Dans un article de la revue le New Yorker, le
journaliste américain chevronné, Seymour Hersh écrit: « Le
Pentagone continue la planification intensive d’une possible
attaque contre l’Iran, un processus qui a débuté l’an
dernier, suivant les directives du président. Ces derniers mois,
m’a confié un ancien officier supérieur des services de
renseignement, un groupe spécial de planification a été créé
dans les bureaux du chef du personnel, chargé de mettre sur pied
un plan de bombardement d’urgence concernant l’Iran
pouvant être exécuté, sur les ordres du président, dans les 24
heures.
« Ces derniers mois, m’ont dit un
conseiller en objectifs des forces armées de l’air et le
consultant du Pentagone sur les questions de terrorisme, le groupe
de planification pour l’Iran a eu pour nouvelle mission
d’identifier des cibles en Iran qui seraient peut être impliquées
dans la fourniture ou le soutien de militants en Irak. Précédemment,
l’accent avait été mis sur la destruction des usines nucléaires
et d’un possible changement de régime. » Le changement des
missions a beaucoup à voir avec le changement des prétextes pour
la guerre. Indifférent à l’excuse utilisée, un article de la
BBC révélait la semaine dernière que l’armée américaine est
en train de planifier une guerre éclair contre les forces
militaires et l’infrastructure de l’Iran.
Le New Yorker indique également un
possible calendrier. L’administration Bush a déjà ancré deux
groupes de porte-avions dans le golfe Persique pour la première
fois depuis l’invasion de l’Irak en 2003. « Il est
prévu qu’ils seront relevés au début du printemps, mais
certains militaires craignent de recevoir l’ordre de
rester dans la région après l’arrivée de nouveaux
porte-avions, selon plusieurs sources » explique
l’article. « L’ancien haut représentant du
renseignement a dit que le plan d’urgence actuel permet
une attaque pour ce printemps. Il a cependant ajouté que
les officiers supérieurs de l’Etat major comptaient sur la
Maison-Blanche pour ne pas être ‘assez stupide pour faire cela
eu égard les problèmes en Irak, et les problèmes que cela
causerait aux républicains en 2008.’ »
Un autre article du Sunday Telegraph du
week-end dernier révélait qu’Israël négocie avec les États-Unis
la permission de survoler l’Irak en vue de la préparation de
son plan de frappes aériennes contre les installations nucléaires
iraniennes. « Nous nous préparons à toutes les éventualités,
et la résolution de telles questions est d’une importance
cruciale » a dit un officier supérieur de la Défense israélienne
au journal britannique. « L’unique moyen est de survoler
la zone aérienne sous contrôle américain.
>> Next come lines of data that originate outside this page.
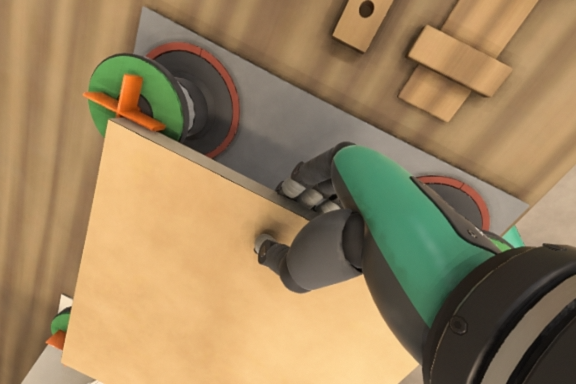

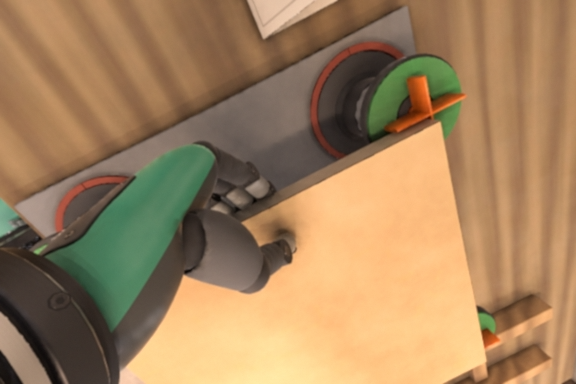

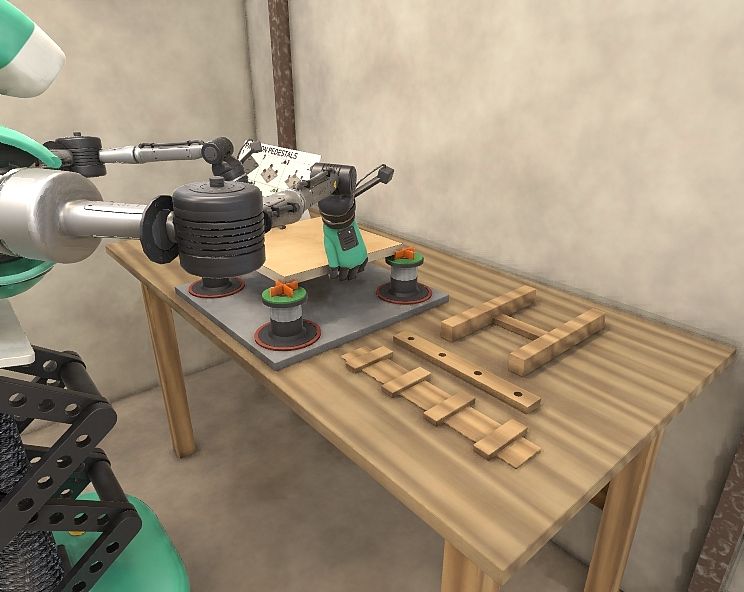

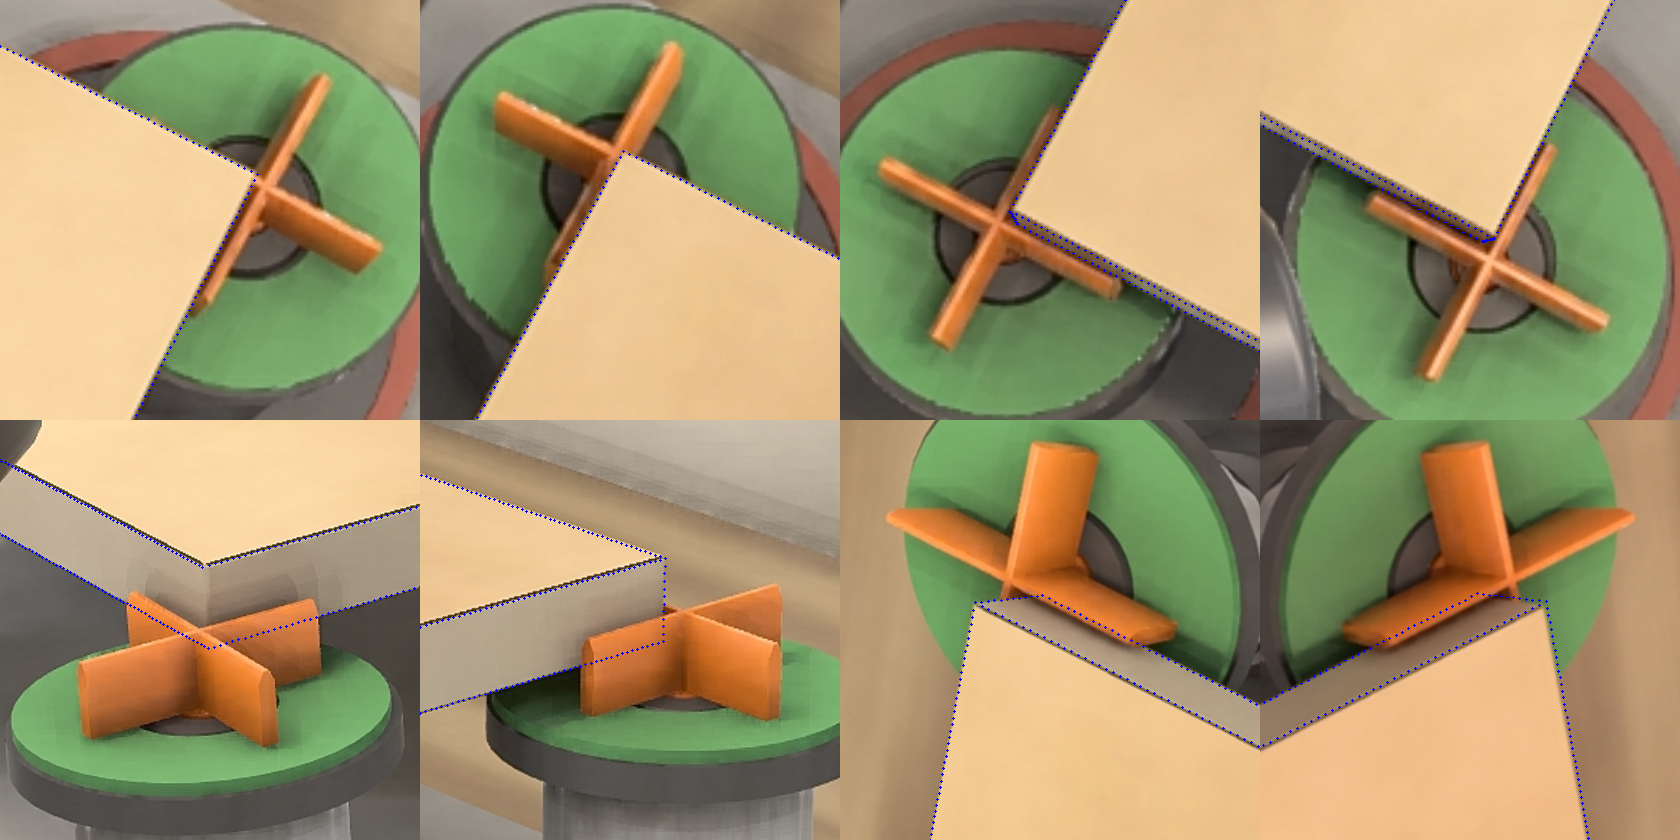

Si nous ne clarifions
pas immédiatement ces questions, nous pourrions nous retrouver
dans une situation où les avions américains et israéliens se
tirent dessus. »
Le journal israélien Haaretz prétend
que les forces aériennes israéliennes avaient déjà obtenu la
permission de trois Etats du golfe — le Qatar, Oman et les Émirats
arabes unis — de survoler leur espace aérien dans l’éventualité
d’une attaque contre l’Iran. L’article cité dans le journal
Koweitien Al-Siyasa du week-end, indiquait que les
dirigeants de l’OTAN avaient approché la Turquie sur la
même question. Selon un diplomate britannique, la Turquie
ne ferait pas la même « erreur » qu’en 2003, quand
elle avait refusé d’ouvrir son espace aérien aux avions américains
en route pour bombarder l’Irak.
Les Etats-Unis et Israël ont bien sûr démenti
tous ces rapports, mais leurs démentis deviennent de plus en plus
malhonnêtes. Au cours des trois dernières années, Bush
et ses hauts représentants n’ont cessé de déclarer que
« toutes les options étaient sur la table » — y
compris l’option des frappes militaires – face au programme
nucléaire iranien. Cependant, quand le vice-président Cheney a réitéré
cette menace, le week-end dernier lors de sa visite en Australie,
cette menace ne semblait plus être une lointaine possibilité.